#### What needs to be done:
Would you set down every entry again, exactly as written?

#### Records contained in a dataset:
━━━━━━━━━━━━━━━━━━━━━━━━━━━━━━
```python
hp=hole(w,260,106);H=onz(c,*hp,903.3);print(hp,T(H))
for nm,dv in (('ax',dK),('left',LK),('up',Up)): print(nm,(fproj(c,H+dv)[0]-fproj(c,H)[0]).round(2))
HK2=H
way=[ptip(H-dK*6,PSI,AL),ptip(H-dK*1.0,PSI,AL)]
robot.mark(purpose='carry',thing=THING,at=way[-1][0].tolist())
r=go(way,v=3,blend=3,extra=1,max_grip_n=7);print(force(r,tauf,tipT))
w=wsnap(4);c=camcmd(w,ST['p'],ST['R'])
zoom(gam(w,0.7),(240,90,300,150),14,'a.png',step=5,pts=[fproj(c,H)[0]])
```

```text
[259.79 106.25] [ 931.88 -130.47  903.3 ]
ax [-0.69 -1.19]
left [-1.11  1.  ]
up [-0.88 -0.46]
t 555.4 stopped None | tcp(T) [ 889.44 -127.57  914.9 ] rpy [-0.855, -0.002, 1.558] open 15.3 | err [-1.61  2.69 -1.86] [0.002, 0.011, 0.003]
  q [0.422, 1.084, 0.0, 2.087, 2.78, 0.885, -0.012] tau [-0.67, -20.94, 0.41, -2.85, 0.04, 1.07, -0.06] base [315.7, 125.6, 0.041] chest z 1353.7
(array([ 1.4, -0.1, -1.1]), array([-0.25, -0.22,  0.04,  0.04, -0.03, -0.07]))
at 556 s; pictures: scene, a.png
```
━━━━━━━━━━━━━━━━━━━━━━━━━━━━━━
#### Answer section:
```python
hp=hole(w,260,106);H=onz(c,*hp,903.3);print(hp,T(H))
for nm,dv in (('ax',dK),('left',LK),('up',Up)): print(nm,(fproj(c,H+dv)[0]-fproj(c,H)[0]).round(2))
HK2=H
way=[ptip(H-dK*6,PSI,AL),ptip(H-dK*1.0,PSI,AL)]
robot.mark(purpose='carry',thing=THING,at=way[-1][0].tolist())
r=go(way,v=3,blend=3,extra=1,max_grip_n=7);print(force(r,tauf,tipT))
w=wsnap(4);c=camcmd(w,ST['p'],ST['R'])
zoom(gam(w,0.7),(240,90,300,150),14,'a.png',step=5,pts=[fproj(c,H)[0]])
```

```text
[259.79 106.25] [ 931.88 -130.47  903.3 ]
ax [-0.69 -1.19]
left [-1.11  1.  ]
up [-0.88 -0.46]
t 555.4 stopped None | tcp(T) [ 889.44 -127.57  914.9 ] rpy [-0.855, -0.002, 1.558] open 15.3 | err [-1.61  2.69 -1.86] [0.002, 0.011, 0.003]
  q [0.422, 1.084, 0.0, 2.087, 2.78, 0.885, -0.012] tau [-0.67, -20.94, 0.41, -2.85, 0.04, 1.07, -0.06] base [315.7, 125.6, 0.041] chest z 1353.7
(array([ 1.4, -0.1, -1.1]), array([-0.25, -0.22,  0.04,  0.04, -0.03, -0.07]))
at 556 s; pictures: scene, a.png
```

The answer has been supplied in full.